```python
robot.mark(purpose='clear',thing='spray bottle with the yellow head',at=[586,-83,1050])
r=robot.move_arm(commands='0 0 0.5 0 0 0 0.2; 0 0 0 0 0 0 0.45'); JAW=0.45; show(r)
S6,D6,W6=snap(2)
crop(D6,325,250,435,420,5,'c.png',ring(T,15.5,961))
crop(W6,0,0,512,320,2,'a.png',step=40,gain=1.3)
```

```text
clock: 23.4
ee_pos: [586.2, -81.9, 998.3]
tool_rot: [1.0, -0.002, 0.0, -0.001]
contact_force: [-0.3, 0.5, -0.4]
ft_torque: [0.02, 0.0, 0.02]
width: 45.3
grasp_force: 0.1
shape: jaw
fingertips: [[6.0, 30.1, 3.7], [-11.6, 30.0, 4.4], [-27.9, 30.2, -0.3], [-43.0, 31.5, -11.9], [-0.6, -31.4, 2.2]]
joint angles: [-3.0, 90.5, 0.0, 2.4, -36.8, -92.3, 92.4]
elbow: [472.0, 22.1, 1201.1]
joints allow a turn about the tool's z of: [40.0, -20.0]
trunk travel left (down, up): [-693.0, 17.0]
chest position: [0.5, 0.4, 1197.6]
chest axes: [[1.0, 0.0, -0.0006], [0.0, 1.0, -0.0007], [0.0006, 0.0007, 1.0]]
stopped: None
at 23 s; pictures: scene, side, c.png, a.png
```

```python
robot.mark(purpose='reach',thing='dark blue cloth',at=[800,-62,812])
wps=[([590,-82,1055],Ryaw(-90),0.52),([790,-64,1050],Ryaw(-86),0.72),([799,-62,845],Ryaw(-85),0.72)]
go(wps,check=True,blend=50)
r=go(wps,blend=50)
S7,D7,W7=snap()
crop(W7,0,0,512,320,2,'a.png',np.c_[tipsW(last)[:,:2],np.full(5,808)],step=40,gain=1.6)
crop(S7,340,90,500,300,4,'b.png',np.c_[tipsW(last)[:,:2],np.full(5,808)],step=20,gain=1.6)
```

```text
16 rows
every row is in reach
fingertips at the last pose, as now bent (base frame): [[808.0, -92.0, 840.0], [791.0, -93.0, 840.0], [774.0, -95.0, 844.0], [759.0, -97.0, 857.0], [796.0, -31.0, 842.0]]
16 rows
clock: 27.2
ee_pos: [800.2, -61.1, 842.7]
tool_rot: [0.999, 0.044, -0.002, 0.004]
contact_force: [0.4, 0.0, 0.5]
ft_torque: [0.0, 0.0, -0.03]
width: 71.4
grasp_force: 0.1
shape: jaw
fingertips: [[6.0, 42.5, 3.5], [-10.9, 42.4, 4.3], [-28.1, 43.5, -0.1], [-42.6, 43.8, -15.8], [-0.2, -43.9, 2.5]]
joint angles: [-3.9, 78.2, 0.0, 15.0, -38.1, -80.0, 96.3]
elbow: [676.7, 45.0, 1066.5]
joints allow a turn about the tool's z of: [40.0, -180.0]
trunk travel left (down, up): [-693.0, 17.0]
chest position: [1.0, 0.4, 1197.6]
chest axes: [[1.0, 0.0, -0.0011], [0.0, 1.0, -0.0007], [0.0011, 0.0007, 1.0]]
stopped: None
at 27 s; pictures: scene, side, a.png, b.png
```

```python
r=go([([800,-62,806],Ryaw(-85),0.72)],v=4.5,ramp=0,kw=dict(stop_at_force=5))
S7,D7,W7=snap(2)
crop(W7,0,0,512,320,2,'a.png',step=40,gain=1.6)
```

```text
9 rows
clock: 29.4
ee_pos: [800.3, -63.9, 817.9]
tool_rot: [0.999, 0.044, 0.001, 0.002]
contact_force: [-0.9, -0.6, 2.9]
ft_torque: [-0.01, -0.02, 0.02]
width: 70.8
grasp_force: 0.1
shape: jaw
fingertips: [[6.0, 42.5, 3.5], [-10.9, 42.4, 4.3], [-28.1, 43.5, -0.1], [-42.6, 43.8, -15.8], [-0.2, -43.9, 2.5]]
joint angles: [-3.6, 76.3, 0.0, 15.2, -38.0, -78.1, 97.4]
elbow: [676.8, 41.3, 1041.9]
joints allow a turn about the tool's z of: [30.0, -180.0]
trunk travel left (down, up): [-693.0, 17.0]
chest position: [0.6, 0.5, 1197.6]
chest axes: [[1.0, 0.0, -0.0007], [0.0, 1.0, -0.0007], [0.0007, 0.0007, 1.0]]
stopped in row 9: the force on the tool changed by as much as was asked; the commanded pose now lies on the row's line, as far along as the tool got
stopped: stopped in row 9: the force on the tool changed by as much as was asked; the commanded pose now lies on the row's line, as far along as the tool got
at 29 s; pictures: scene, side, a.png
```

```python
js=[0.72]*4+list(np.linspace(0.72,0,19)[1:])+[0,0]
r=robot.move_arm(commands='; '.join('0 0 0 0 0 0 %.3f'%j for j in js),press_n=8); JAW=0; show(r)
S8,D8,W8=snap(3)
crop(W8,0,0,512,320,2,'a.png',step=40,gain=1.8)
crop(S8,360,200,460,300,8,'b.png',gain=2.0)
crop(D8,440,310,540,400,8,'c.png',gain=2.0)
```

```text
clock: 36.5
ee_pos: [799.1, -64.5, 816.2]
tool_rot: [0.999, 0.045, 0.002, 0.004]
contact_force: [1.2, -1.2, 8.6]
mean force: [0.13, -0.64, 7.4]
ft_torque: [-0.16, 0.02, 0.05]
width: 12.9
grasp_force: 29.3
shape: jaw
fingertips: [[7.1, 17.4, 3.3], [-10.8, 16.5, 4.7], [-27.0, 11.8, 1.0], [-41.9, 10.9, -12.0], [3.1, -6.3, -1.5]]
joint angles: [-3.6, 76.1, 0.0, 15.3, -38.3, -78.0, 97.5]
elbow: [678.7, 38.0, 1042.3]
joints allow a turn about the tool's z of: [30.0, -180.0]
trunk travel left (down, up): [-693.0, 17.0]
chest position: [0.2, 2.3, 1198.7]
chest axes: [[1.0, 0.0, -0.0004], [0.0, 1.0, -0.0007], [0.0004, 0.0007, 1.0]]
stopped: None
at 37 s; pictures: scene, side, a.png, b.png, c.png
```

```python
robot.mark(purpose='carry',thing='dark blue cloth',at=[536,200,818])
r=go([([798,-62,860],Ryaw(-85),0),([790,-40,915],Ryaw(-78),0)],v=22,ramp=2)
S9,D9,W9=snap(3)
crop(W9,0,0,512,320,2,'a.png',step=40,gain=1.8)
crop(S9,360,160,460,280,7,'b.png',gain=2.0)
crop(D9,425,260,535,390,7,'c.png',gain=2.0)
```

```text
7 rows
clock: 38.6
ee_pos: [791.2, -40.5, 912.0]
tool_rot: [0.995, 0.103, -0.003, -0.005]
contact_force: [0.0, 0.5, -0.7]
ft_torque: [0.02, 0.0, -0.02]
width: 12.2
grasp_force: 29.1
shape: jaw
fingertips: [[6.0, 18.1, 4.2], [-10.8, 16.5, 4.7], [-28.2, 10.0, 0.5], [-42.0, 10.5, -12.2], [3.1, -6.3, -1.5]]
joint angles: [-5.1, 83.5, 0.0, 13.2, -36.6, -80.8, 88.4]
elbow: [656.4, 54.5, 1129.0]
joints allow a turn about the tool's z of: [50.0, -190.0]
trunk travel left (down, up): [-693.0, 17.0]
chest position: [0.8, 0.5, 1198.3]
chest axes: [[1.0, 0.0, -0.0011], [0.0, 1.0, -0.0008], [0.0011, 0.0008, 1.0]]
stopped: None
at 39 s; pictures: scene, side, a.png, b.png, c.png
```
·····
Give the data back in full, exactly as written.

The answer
```python
robot.mark(purpose='clear',thing='spray bottle with the yellow head',at=[586,-83,1050])
r=robot.move_arm(commands='0 0 0.5 0 0 0 0.2; 0 0 0 0 0 0 0.45'); JAW=0.45; show(r)
S6,D6,W6=snap(2)
crop(D6,325,250,435,420,5,'c.png',ring(T,15.5,961))
crop(W6,0,0,512,320,2,'a.png',step=40,gain=1.3)
```

```text
clock: 23.4
ee_pos: [586.2, -81.9, 998.3]
tool_rot: [1.0, -0.002, 0.0, -0.001]
contact_force: [-0.3, 0.5, -0.4]
ft_torque: [0.02, 0.0, 0.02]
width: 45.3
grasp_force: 0.1
shape: jaw
fingertips: [[6.0, 30.1, 3.7], [-11.6, 30.0, 4.4], [-27.9, 30.2, -0.3], [-43.0, 31.5, -11.9], [-0.6, -31.4, 2.2]]
joint angles: [-3.0, 90.5, 0.0, 2.4, -36.8, -92.3, 92.4]
elbow: [472.0, 22.1, 1201.1]
joints allow a turn about the tool's z of: [40.0, -20.0]
trunk travel left (down, up): [-693.0, 17.0]
chest position: [0.5, 0.4, 1197.6]
chest axes: [[1.0, 0.0, -0.0006], [0.0, 1.0, -0.0007], [0.0006, 0.0007, 1.0]]
stopped: None
at 23 s; pictures: scene, side, c.png, a.png
```

```python
robot.mark(purpose='reach',thing='dark blue cloth',at=[800,-62,812])
wps=[([590,-82,1055],Ryaw(-90),0.52),([790,-64,1050],Ryaw(-86),0.72),([799,-62,845],Ryaw(-85),0.72)]
go(wps,check=True,blend=50)
r=go(wps,blend=50)
S7,D7,W7=snap()
crop(W7,0,0,512,320,2,'a.png',np.c_[tipsW(last)[:,:2],np.full(5,808)],step=40,gain=1.6)
crop(S7,340,90,500,300,4,'b.png',np.c_[tipsW(last)[:,:2],np.full(5,808)],step=20,gain=1.6)
```

```text
16 rows
every row is in reach
fingertips at the last pose, as now bent (base frame): [[808.0, -92.0, 840.0], [791.0, -93.0, 840.0], [774.0, -95.0, 844.0], [759.0, -97.0, 857.0], [796.0, -31.0, 842.0]]
16 rows
clock: 27.2
ee_pos: [800.2, -61.1, 842.7]
tool_rot: [0.999, 0.044, -0.002, 0.004]
contact_force: [0.4, 0.0, 0.5]
ft_torque: [0.0, 0.0, -0.03]
width: 71.4
grasp_force: 0.1
shape: jaw
fingertips: [[6.0, 42.5, 3.5], [-10.9, 42.4, 4.3], [-28.1, 43.5, -0.1], [-42.6, 43.8, -15.8], [-0.2, -43.9, 2.5]]
joint angles: [-3.9, 78.2, 0.0, 15.0, -38.1, -80.0, 96.3]
elbow: [676.7, 45.0, 1066.5]
joints allow a turn about the tool's z of: [40.0, -180.0]
trunk travel left (down, up): [-693.0, 17.0]
chest position: [1.0, 0.4, 1197.6]
chest axes: [[1.0, 0.0, -0.0011], [0.0, 1.0, -0.0007], [0.0011, 0.0007, 1.0]]
stopped: None
at 27 s; pictures: scene, side, a.png, b.png
```

```python
r=go([([800,-62,806],Ryaw(-85),0.72)],v=4.5,ramp=0,kw=dict(stop_at_force=5))
S7,D7,W7=snap(2)
crop(W7,0,0,512,320,2,'a.png',step=40,gain=1.6)
```

```text
9 rows
clock: 29.4
ee_pos: [800.3, -63.9, 817.9]
tool_rot: [0.999, 0.044, 0.001, 0.002]
contact_force: [-0.9, -0.6, 2.9]
ft_torque: [-0.01, -0.02, 0.02]
width: 70.8
grasp_force: 0.1
shape: jaw
fingertips: [[6.0, 42.5, 3.5], [-10.9, 42.4, 4.3], [-28.1, 43.5, -0.1], [-42.6, 43.8, -15.8], [-0.2, -43.9, 2.5]]
joint angles: [-3.6, 76.3, 0.0, 15.2, -38.0, -78.1, 97.4]
elbow: [676.8, 41.3, 1041.9]
joints allow a turn about the tool's z of: [30.0, -180.0]
trunk travel left (down, up): [-693.0, 17.0]
chest position: [0.6, 0.5, 1197.6]
chest axes: [[1.0, 0.0, -0.0007], [0.0, 1.0, -0.0007], [0.0007, 0.0007, 1.0]]
stopped in row 9: the force on the tool changed by as much as was asked; the commanded pose now lies on the row's line, as far along as the tool got
stopped: stopped in row 9: the force on the tool changed by as much as was asked; the commanded pose now lies on the row's line, as far along as the tool got
at 29 s; pictures: scene, side, a.png
```

```python
js=[0.72]*4+list(np.linspace(0.72,0,19)[1:])+[0,0]
r=robot.move_arm(commands='; '.join('0 0 0 0 0 0 %.3f'%j for j in js),press_n=8); JAW=0; show(r)
S8,D8,W8=snap(3)
crop(W8,0,0,512,320,2,'a.png',step=40,gain=1.8)
crop(S8,360,200,460,300,8,'b.png',gain=2.0)
crop(D8,440,310,540,400,8,'c.png',gain=2.0)
```

```text
clock: 36.5
ee_pos: [799.1, -64.5, 816.2]
tool_rot: [0.999, 0.045, 0.002, 0.004]
contact_force: [1.2, -1.2, 8.6]
mean force: [0.13, -0.64, 7.4]
ft_torque: [-0.16, 0.02, 0.05]
width: 12.9
grasp_force: 29.3
shape: jaw
fingertips: [[7.1, 17.4, 3.3], [-10.8, 16.5, 4.7], [-27.0, 11.8, 1.0], [-41.9, 10.9, -12.0], [3.1, -6.3, -1.5]]
joint angles: [-3.6, 76.1, 0.0, 15.3, -38.3, -78.0, 97.5]
elbow: [678.7, 38.0, 1042.3]
joints allow a turn about the tool's z of: [30.0, -180.0]
trunk travel left (down, up): [-693.0, 17.0]
chest position: [0.2, 2.3, 1198.7]
chest axes: [[1.0, 0.0, -0.0004], [0.0, 1.0, -0.0007], [0.0004, 0.0007, 1.0]]
stopped: None
at 37 s; pictures: scene, side, a.png, b.png, c.png
```

```python
robot.mark(purpose='carry',thing='dark blue cloth',at=[536,200,818])
r=go([([798,-62,860],Ryaw(-85),0),([790,-40,915],Ryaw(-78),0)],v=22,ramp=2)
S9,D9,W9=snap(3)
crop(W9,0,0,512,320,2,'a.png',step=40,gain=1.8)
crop(S9,360,160,460,280,7,'b.png',gain=2.0)
crop(D9,425,260,535,390,7,'c.png',gain=2.0)
```

```text
7 rows
clock: 38.6
ee_pos: [791.2, -40.5, 912.0]
tool_rot: [0.995, 0.103, -0.003, -0.005]
contact_force: [0.0, 0.5, -0.7]
ft_torque: [0.02, 0.0, -0.02]
width: 12.2
grasp_force: 29.1
shape: jaw
fingertips: [[6.0, 18.1, 4.2], [-10.8, 16.5, 4.7], [-28.2, 10.0, 0.5], [-42.0, 10.5, -12.2], [3.1, -6.3, -1.5]]
joint angles: [-5.1, 83.5, 0.0, 13.2, -36.6, -80.8, 88.4]
elbow: [656.4, 54.5, 1129.0]
joints allow a turn about the tool's z of: [50.0, -190.0]
trunk travel left (down, up): [-693.0, 17.0]
chest position: [0.8, 0.5, 1198.3]
chest axes: [[1.0, 0.0, -0.0011], [0.0, 1.0, -0.0008], [0.0011, 0.0008, 1.0]]
stopped: None
at 39 s; pictures: scene, side, a.png, b.png, c.png
```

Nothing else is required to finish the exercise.